Invece, le critiche rivolte alla sentenza impugnata sono inammissibili perché si limitano a riproporre gli argomenti che al punto 3.1. della sentenza sono stati analiticamente esaminati e confutati, senza esporre alcun argomento di critica utile a fare emergere un qualche errore nella pronuncia. Infatti, già la sentenza impugnata ha evidenziato che la domanda di accertamento della natura simulata del contratto di compravendita era stata qualificata come subordinata rispetto alla domanda proposta come principale ex art. 2932 cod. civ. e che l’accoglimento della domanda principale escludeva il vizio di omessa pronuncia per non avere esaminato la domanda subordinata, escludendo altresì qualsiasi indeterminatezza della domanda. Nessuna delle deduzioni del ricorrente è utile a fare emergere un errore nell’interpretazione della domanda, attività spettante al giudice di merito; piuttosto gli argomenti appaiono rivolti a sostenere una sorta di incompatibilità tra le due domande, che le rendeva indeterminate. Al contrario, una indeterminatezza della domanda proposta ex art. 2932 cod. civ. non appare neppure in astratto configurabile, in quanto la domanda è stata fondata sul contratto preliminare di data 30-111995 prodotto in giudizio. Né è dubitabile la proponibilità nello stesso processo di domande alternative o subordinate tra loro incompatibili, ponendosi soltanto questioni in ordine alle modalità della devoluzione al giudice dell’impugnazione della domanda incompatibile non accolta (cfr., per tutte, Cass. Sez. 1 14-12-2022 n. 36572 Rv. 666258-01, Cass. Sez. 2 9-10-2017 n. 23531 Rv. 645738-01).
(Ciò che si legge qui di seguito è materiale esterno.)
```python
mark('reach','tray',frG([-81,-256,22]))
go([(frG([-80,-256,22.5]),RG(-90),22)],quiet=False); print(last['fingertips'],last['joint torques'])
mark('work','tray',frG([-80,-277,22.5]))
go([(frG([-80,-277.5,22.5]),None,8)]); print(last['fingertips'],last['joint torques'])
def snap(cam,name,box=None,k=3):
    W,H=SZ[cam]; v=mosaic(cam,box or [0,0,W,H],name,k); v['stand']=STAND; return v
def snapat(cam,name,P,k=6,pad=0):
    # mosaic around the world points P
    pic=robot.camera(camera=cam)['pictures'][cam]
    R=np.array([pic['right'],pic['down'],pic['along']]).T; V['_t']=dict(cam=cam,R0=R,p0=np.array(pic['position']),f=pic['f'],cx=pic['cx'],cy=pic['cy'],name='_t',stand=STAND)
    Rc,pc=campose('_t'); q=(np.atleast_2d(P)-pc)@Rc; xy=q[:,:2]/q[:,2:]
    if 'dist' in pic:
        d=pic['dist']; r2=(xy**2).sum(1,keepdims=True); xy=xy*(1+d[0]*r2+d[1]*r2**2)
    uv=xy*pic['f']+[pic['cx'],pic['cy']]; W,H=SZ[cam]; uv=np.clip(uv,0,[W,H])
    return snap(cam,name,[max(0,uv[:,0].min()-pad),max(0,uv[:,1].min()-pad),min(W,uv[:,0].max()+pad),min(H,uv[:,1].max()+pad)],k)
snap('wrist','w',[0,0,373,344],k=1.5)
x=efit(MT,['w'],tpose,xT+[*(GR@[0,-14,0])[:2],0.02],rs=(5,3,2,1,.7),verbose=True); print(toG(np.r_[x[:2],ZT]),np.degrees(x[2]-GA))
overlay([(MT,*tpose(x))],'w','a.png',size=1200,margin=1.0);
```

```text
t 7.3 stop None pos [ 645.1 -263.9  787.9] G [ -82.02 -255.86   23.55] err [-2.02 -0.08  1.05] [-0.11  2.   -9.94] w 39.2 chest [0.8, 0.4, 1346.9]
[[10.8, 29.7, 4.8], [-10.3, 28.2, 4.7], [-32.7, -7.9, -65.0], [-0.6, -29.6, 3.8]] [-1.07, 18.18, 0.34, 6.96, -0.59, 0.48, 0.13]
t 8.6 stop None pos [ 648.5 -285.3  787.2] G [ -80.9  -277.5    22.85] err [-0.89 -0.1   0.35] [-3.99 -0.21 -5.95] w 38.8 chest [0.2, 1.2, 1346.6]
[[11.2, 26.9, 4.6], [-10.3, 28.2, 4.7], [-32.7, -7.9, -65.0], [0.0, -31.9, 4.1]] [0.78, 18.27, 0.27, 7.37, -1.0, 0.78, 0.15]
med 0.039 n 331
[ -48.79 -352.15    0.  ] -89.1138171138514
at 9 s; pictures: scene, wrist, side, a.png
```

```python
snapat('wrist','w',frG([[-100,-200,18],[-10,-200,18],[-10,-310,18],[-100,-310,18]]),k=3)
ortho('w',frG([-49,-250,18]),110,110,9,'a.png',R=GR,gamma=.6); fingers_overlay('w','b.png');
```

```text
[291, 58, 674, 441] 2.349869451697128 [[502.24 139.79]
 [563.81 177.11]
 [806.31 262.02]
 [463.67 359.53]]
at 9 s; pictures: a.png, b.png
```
5.Di seguito (da pag. 27 a pag.34 del ricorso e poi pagg.43-44) il ricorrente lamenta che la sentenza della Corte d’appello abbia ritenuto nuova la contestazione della parte Volanti sulla pretesa alterazione
materiale della scrittura, in quanto tale contestazione era stata sollevata immediatamente, all’udienza del 29 -5-2014 nella quale era stato depositato il preteso originale del contratto preliminare datato 30-11-1995; sostiene che la mera precisazione che non era disconosciuta la firma apposta sul documento non aveva fatto venire meno il disconoscimento della scrittura privata, che era stato eseguito ed era stato compreso dalla controparte, tanto che la controparte aveva chiesto la verificazione della scrittura privata. Quindi sostiene che il giudice di primo grado avrebbe dovuto considerare che ai sensi dell’art. 216 cod. proc. civ. il disconoscimento non è vincolato al rispetto di determinati requisiti formali e avrebbe dovuto considerare l’effetto della rinuncia all’ istanza di verificazione; aggiunge che dall’errore commesso sia derivato, a cascata, l’errore della pronuncia laddove ha ritenuto che la scrittura conteneva anche quietanza di pagamento e aveva valore di confessione stragiudiziale, in quanto la scrittura privata disconosciuta non poteva essere prova della quietanza e la pagina alla quale è stato attribuito valore di confessione stragiudiziale non era sottoscritta.
5.1.Gli argomenti sono inammissibili nella parte in cui cercano di sostenere che la scrittura privata era stata disconosciuta. La sentenza impugnata ha espressamente dichiarato (pag.22) che all’udienza in cui era stata depositata la scrittura privata il difensore del convenuto aveva dichiarato che lo stesso contestava il contenuto della prima pagina del contratto e non disconosceva la sua firma apposta solo sulla seconda pagina; a fronte di questa dichiarazione di contenuto inequivocabile, che non risulta n eppure l’appellante avesse cercato di interpretare diversamente, non si vede come il giudice di secondo grado potesse ritenere la scrittura disconosciuta.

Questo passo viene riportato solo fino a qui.